She went to the cupboard, slightly dislodging the plastic garden vine woven into her hair, and took out a bottle of red wine.
‘He’s called Scott. He was at college with Jake.’
‘He’s a musician?’
‘No. Yes. No.’ She looked at me. ‘That’s a hobby. He went into the SAS.’
The Special Air Service! He was James Bond! It explained everything. The ‘One, sir! Two, sir!’ Billy jumping and rolling from the tree. The gun reflex at Sports Day. Bond.
‘When did he start at the school?’
‘Last year – December?’
‘I bet it’s him. He went off to Sandhurst, then he was abroad a lot, but they kept in touch in a man-friend – i.e. not-very-often – sort of way. Jake ran into him a few months ago. He’d been in Afghanistan. Some bad shit had happened. He said he was back and “keeping it simple”.’ Rebecca suddenly laughed. ‘He thinks teaching at a London private school is “keeping it simple”? Has he seen your Quadrant Living chart?’
‘And he’s married?’
‘Not if it’s him. He’s got two boys, right, at boarding school? He was married, but not any more. She was a nightmare.’
‘Is she really plastic-surgeried . . .?’
‘Exactly. She turned into a major spender: clothes, charity luncheons, all that bollocks, total plastic-surgery queen. When he went abroad she started sleeping with her personal trainer, filed for divorce and tried to fleece him. That place Capthorpe Hall is the family pile. I think she might have tried to get back with him now she’s made herself look like the Bride of Wildenstein. I’ll ask Jake. Next time I see him.’
BACK TO SCHOOL
Friday 13 September 2013
Minutes late for school pickups 0 (but only as trying to impress Mr Wallaker), conversations with Mr Wallaker 0, seconds of eye contact with Mr Wallaker 0.
9.15 p.m. It seems Rebecca was right. And although I have not breathed a word about any of it (except, obviously, to Talitha, Jude and Tom), the news is out that Mr Wallaker is not married. Which is awful because now there is a feeding frenzy over Mr Wallaker. Everyone is trying to fix Mr Wallaker up with their single friend. Farzia did suggest trying to shove me at him, but it is pointless. Even though my heart leaps now, when I see him on the steps, Mr Wallaker does not come up and tease me any more. Mr Wallaker does not run into us on the Heath. The magic is gone. And it is all my own fault.
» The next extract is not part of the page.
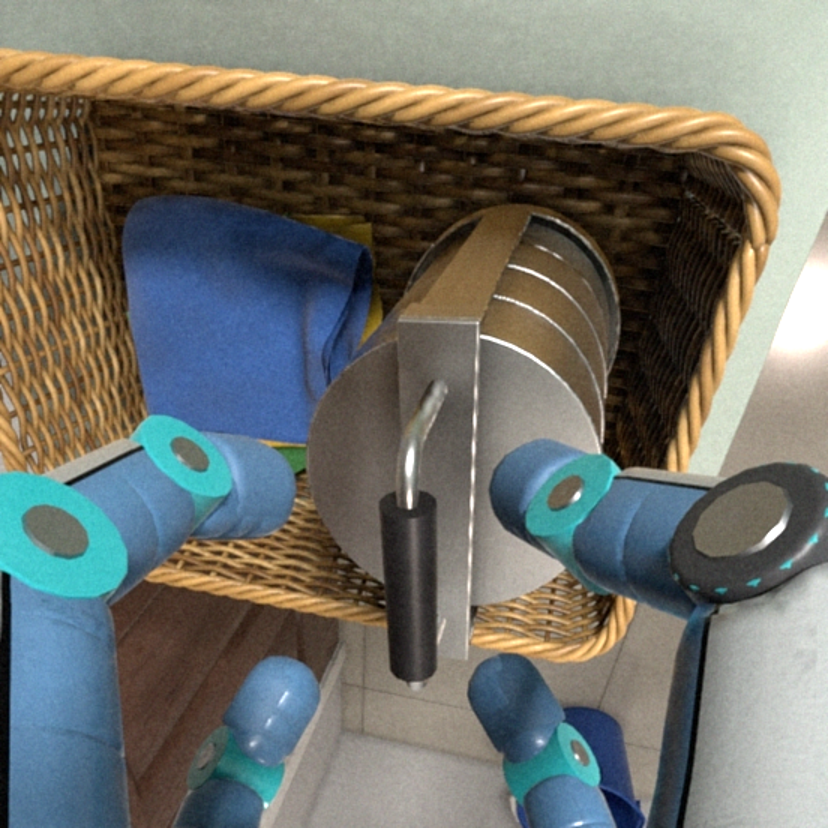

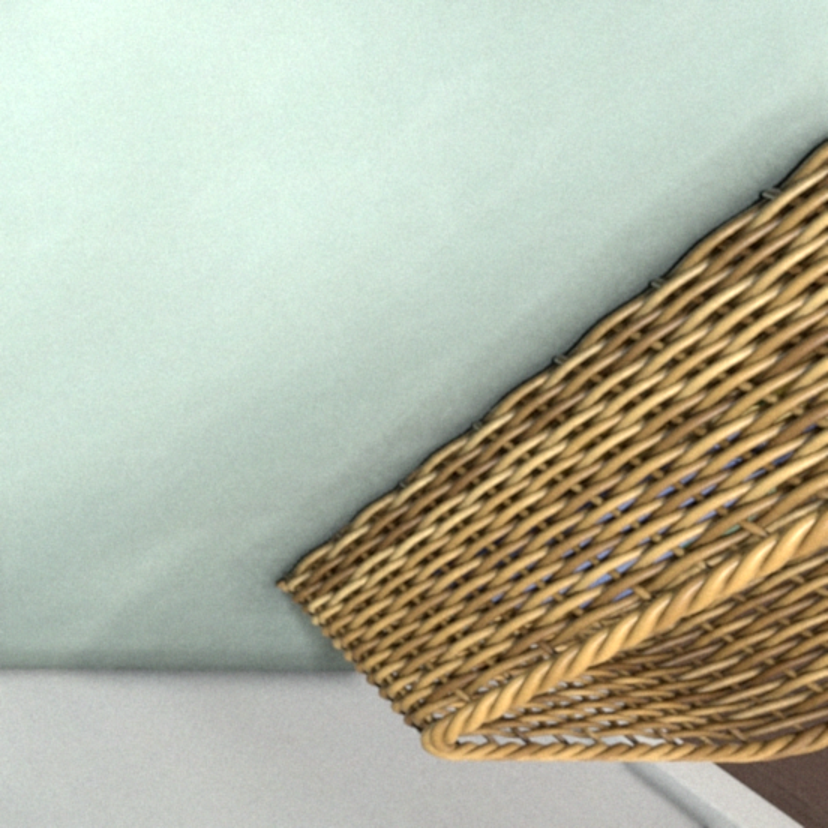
Mr Wallaker is in charge of more and more things at the school: sport, chess, music, ‘Pastoral Care’. He is like Russell Crowe in Gladiator – when he was a slave and organized the other slaves into an army and defeated all the Greeks or Romans. It’s like putting ants down in any situation: ants will just do what ants do. If you put someone really cool and capable down anywhere they will just be cool and capable. And be set up with every unattached woman in sight except me.
Friday 27 September 2013
9.45 p.m. ‘It’s you he loves,’ said Tom, on his fourth mojito in the York & Albany.
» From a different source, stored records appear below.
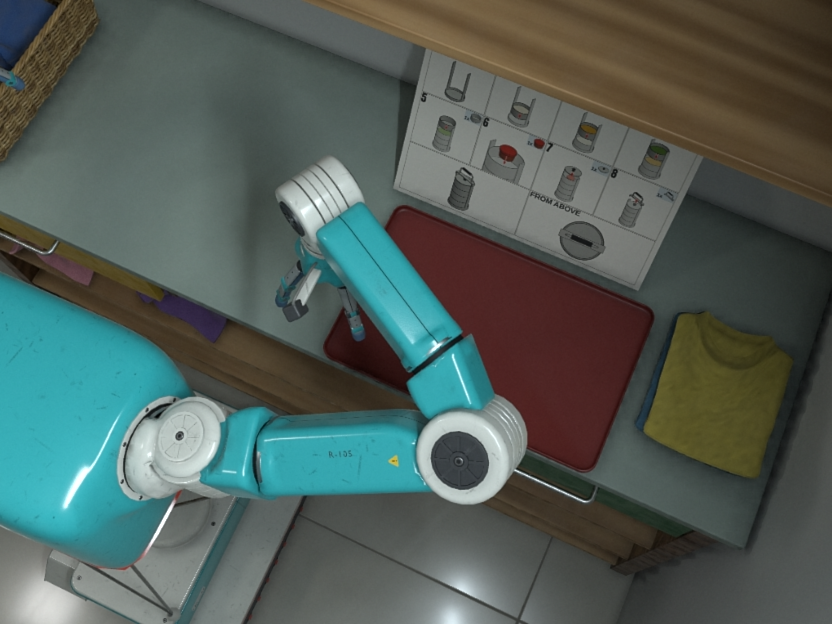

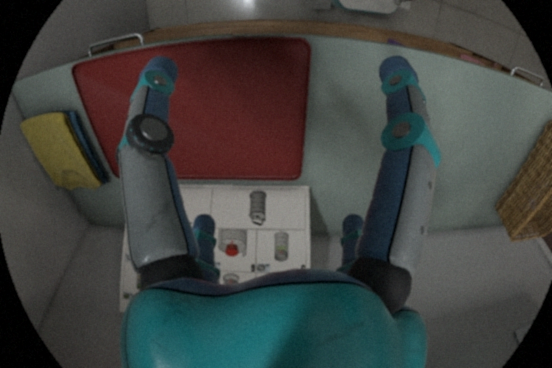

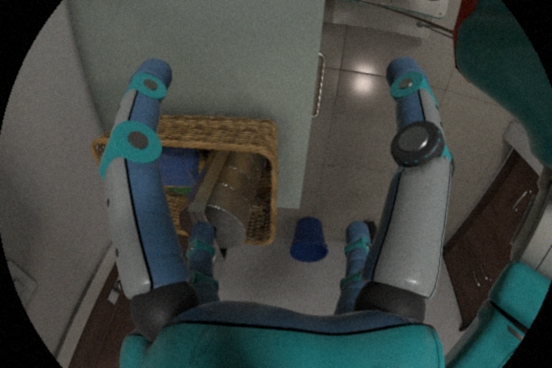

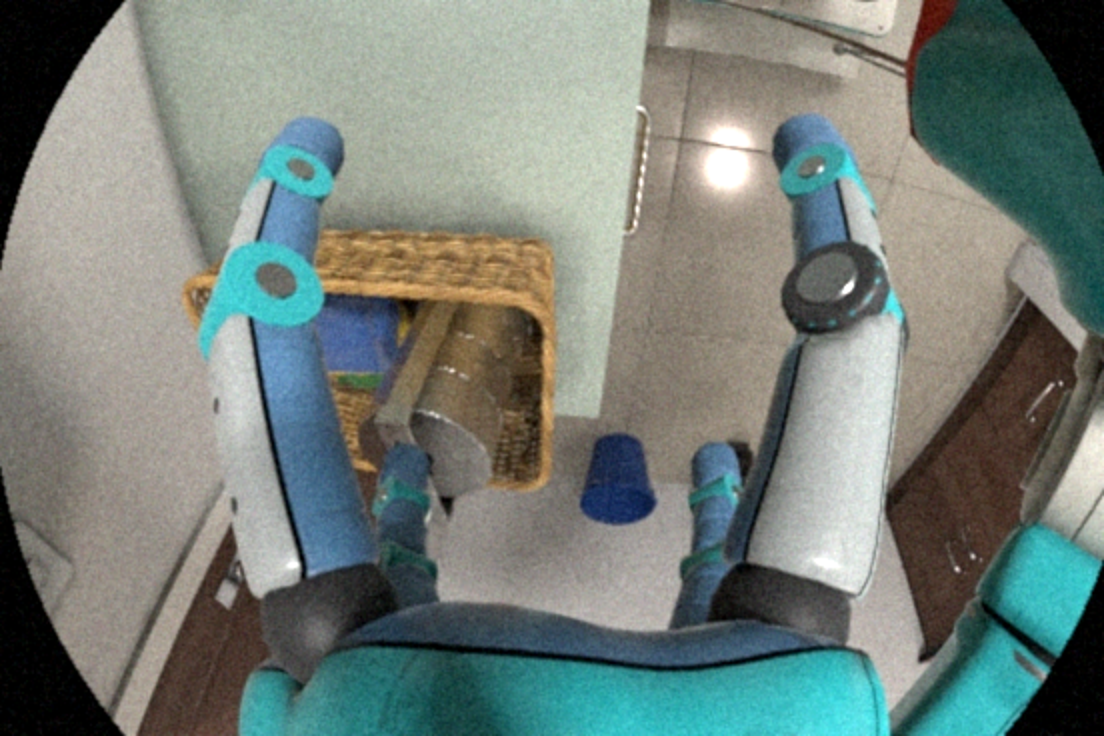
‘Look, can we just shut up about Mr Effing Wallaker?’ I muttered. ‘I’ve accepted my life now. It’s good. It’s the three of us. We’re not broke. I’m not lonely any more. I’m a great tree.’
‘And The Leaves in His Hair is going to be made!’ encouraged Jude.
‘What’s left of it,’ I said darkly.
‘But at least you’ll get to go to the premiere, baby,’ said Tom. ‘You might meet someone there.’
‘If I’m invited.’
‘If he’s not calling you, if he’s not texting you, he’s just not that into you,’ said Jude unhelpfully.
‘But Mr Wallaker has never called her or texted her,’ said Tom squiffily. ‘Who are we talking about here?’
‘Can we please stop talking about Mr Wallaker? I don’t even like him and he doesn’t like me.’
‘Well, you did rather give him an earful, darling,’ said Talitha.
‘But there was so much depth to what was building,’ said Tom.
‘When he’s hot, he’s hot; when he’s not, he’s not,’ said Jude.